Отличаются Грибоедовы двух романов только разными степенями концентрации. И так как это еще только очень умеренный «Кюхля», а не поражающий своей значительностью «Вазир-Мухтар», то бывает, что «иногда, особенно после какой-нибудь слишком желчной фразы, он улыбался Вильгельму почти по-детски». Это Грибоедов в пору, когда создавалось «Горе от ума». В «Смерти Вазир-Мухтара» Грибоедов не улыбается. В «Смерти Вазир-Мухтара» сытые победители рассказывают подлые анекдоты и раскатисто хохочут.
Грибоедов был старше Кюхельбекера лишь на два года, но в романах Тынянова они представляют разные Эпохи. Попытка Грибоедова как-нибудь соединить переломленное на Петровской площади время кончается гибелью. Выпавшему из времени человеку, ушедшему от своей молодости и оказавшемуся чужим людям новой Эпохи, пристанища нет, убежища нет.
Всю жизнь он ищет убежища.
В «Кюхле» это загнало его на Кавказ. «Здесь, по крайности, пунктум. Край забвения (последние слова Грибоедов произнес почти с удовольствием)». Это сказано на первой странице главы о Кавказе, а на последней странице рассказано, как он собирается бежать с Кавказа и останавливается в последнюю минуту: «Не могу отважиться в любезное отечество».
С поисков убежища начинается «Смерть Вазир-Мухтара», и заканчивается роман описанием рва, куда бросили изуродованное тело, и дощатого ящика, в котором везли «Грибоеда».
Первая мысль, которая приходит ему в голову, когда он видит чаадаевский дом, такая: «Приятное убежище, должно быть». Это после того, как его выпроводили из ермоловского дома.

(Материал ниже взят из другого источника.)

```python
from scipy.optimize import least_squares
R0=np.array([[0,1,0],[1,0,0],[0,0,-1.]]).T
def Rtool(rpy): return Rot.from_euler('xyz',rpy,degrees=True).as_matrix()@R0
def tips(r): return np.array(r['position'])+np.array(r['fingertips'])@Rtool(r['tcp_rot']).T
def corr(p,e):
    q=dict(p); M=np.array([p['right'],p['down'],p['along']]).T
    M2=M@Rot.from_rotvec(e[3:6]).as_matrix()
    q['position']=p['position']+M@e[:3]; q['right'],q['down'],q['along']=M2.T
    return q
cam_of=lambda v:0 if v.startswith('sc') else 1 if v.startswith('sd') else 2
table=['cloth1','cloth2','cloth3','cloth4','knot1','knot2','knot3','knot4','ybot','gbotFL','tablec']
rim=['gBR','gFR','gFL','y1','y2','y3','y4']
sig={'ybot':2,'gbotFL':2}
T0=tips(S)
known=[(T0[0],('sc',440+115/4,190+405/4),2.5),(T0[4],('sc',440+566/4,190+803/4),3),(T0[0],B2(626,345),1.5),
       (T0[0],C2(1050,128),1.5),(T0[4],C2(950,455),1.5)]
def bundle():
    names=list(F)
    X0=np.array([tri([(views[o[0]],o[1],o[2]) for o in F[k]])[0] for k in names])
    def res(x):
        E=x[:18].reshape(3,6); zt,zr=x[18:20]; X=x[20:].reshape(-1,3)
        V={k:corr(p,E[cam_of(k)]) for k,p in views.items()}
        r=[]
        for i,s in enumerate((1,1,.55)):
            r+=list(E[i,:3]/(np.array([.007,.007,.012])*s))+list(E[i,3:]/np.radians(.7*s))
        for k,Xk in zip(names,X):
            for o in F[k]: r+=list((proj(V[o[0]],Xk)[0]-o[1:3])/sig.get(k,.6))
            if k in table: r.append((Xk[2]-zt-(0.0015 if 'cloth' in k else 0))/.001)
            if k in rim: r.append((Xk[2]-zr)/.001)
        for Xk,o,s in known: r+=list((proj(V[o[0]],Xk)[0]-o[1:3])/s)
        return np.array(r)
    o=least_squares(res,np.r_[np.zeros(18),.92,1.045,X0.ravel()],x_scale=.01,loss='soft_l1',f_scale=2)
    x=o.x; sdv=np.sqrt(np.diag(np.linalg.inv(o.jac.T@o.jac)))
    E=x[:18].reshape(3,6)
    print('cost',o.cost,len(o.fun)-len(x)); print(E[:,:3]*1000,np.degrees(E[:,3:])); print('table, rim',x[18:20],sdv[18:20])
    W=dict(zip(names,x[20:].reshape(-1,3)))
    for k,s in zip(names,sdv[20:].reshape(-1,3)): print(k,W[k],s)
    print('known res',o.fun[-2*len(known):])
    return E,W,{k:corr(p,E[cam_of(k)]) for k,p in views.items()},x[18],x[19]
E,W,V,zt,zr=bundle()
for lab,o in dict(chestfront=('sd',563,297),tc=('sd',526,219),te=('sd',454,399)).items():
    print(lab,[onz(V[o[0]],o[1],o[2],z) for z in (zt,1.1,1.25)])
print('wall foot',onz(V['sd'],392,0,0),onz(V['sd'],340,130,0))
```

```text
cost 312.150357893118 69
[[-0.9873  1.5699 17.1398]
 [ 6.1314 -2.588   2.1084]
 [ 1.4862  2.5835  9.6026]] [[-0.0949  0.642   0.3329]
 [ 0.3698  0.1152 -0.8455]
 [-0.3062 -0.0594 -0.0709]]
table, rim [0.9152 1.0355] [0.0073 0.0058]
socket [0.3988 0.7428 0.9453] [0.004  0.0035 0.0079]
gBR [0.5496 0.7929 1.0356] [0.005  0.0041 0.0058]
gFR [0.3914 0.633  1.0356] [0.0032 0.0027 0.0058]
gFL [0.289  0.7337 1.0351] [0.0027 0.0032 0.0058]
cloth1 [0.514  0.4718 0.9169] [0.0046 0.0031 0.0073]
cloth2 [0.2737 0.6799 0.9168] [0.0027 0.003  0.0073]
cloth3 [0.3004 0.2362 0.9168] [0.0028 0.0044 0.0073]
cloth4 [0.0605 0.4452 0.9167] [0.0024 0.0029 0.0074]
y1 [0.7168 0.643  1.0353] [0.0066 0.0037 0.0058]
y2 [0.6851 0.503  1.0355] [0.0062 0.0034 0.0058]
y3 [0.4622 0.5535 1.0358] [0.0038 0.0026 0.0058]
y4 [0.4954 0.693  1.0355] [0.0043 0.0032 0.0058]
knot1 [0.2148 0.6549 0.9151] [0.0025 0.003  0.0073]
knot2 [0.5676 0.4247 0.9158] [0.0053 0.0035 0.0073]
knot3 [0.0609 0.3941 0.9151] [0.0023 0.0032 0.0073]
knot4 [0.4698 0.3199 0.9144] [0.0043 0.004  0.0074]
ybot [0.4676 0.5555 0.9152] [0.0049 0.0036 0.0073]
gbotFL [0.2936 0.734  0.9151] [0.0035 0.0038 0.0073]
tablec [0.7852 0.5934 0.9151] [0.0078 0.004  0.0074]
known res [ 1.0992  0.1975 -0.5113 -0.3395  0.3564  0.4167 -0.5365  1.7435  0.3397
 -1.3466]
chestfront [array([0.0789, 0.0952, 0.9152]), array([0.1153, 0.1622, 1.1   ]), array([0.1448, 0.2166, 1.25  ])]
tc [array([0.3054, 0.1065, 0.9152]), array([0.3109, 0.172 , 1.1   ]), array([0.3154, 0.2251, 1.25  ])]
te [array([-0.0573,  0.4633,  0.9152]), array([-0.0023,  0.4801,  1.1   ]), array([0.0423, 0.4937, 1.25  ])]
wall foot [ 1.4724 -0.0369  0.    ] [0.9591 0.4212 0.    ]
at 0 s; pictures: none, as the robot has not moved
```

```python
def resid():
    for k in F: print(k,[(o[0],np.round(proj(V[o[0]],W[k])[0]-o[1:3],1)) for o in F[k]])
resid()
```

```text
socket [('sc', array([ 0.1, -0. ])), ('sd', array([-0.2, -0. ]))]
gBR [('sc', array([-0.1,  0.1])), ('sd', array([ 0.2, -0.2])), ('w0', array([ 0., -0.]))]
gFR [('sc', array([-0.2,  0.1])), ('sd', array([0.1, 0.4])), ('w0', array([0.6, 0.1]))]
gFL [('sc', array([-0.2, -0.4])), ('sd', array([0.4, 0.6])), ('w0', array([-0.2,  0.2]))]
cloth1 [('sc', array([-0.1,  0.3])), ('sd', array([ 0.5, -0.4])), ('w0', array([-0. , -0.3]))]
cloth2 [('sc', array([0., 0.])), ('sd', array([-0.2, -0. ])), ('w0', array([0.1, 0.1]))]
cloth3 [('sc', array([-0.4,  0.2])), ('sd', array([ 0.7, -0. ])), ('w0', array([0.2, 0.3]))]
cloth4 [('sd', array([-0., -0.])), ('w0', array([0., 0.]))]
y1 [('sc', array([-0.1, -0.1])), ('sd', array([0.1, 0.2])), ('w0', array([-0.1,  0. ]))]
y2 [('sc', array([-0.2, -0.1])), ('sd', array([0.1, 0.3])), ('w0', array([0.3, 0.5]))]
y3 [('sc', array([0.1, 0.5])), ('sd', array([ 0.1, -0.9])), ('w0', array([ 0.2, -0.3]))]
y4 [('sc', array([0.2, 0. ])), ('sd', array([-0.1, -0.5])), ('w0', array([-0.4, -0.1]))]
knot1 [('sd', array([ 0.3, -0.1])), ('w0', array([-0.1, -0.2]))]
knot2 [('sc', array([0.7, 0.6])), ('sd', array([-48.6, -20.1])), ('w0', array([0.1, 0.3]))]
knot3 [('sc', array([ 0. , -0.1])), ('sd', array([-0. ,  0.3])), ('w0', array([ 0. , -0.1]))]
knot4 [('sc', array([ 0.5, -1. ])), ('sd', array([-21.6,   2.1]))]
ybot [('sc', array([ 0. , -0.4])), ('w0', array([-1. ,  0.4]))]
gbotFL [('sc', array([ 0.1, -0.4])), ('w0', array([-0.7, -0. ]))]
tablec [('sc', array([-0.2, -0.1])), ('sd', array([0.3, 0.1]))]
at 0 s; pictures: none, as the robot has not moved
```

Роман начинается с приезда, ездит же он не здороваться, а прощаться.
Ездит Грибоедов прощаться. Трудно примириться сразу с тем, что все кончено. Люди, к которым он является, никого не принимают, но особенно не принимают его. Встреча с Ермоловым предварена фразой о двери, готовой каждого гостя вытолкнуть. Подчеркнуто: «Особенно его». У Чаадаева его выталкивает уже не дверь, а сам хозяин.
«— Говоря откровенно, я никого не принимаю.
— И тем больше не хотели меня».
И вот наконец впервые он «ощутил прикосновение надежной щеки». Он сидит со своим старым другом.
Старый друг рад Грибоедову от души, потому что «Грибоедов был Грибоедов». «Сердце мое, — говорил Бегичев, — ты нисколько не переменился». «Степан Никитич тащил Грибоедова к окну убедиться, что он тот же, и убедился».
Единственный человек из старых знакомых, который в этом убеждается и который не замечает то, что сразу заметили Ермолов и Чаадаев, — человек не очень проницательный и не очень умный. Не очень проницательный и не очень умный человек говорит: «Тебе в Москве не хорошо будет… Люди другие пошли. Тебе с ними не ужиться». И сразу — про «Горе от ума». (Он думает, что Грибоедов остался таким, каким был, автором «Горя». Такому человеку, конечно, в Москве не место.) Друг советует ему Персию, советует к Паскевичу. А он «как загнанный». Ему некуда деваться.
И вот оказывается, что дом, который показался ему впервые за этот трудный день убежищем, чужой. «Так сидят два друга, и английские часы смотрят на них во весь циферблат. Так они сидят до поры до времени. Потом один из них замечает, что как бы чужой ветер вошел в комнату вместе с другим… Он уже… не знает, что с ним делать. У него, собственно говоря, есть желание, в котором трудно признаться, — чтобы другой поскорее уехал».
Тогда Грибоедов уезжает от Бегичева, как перед этим уехал от Ермолова, от Чаадаева. Ото всех, кому был рад и кто был рад ему, когда он, когда все были молоды, в далекую, уже забытую пору, два года назад. Тяжелая дверь вытолкала его из прошлого.
«Где найдет он странноприимный дом для крови, для сердца?»
И оказывается, что единственная надежда — это проект. Ради него он готов был на все. «Ценою унижения надлежало добиться своего. Paris vaut bien une messe». 06 этом он думал, вытолкнутый Ермоловым. О проекте он говорил с Чаадаевым, слушающим с рассеянностью и сразу все понявшим. Торжественными словами — «Запечатанный пятью аккуратными печатями, рядом с Туркменчайским — чужим — миром лежал его проект» — заканчивается глава о Москве, о прощании с прошлым.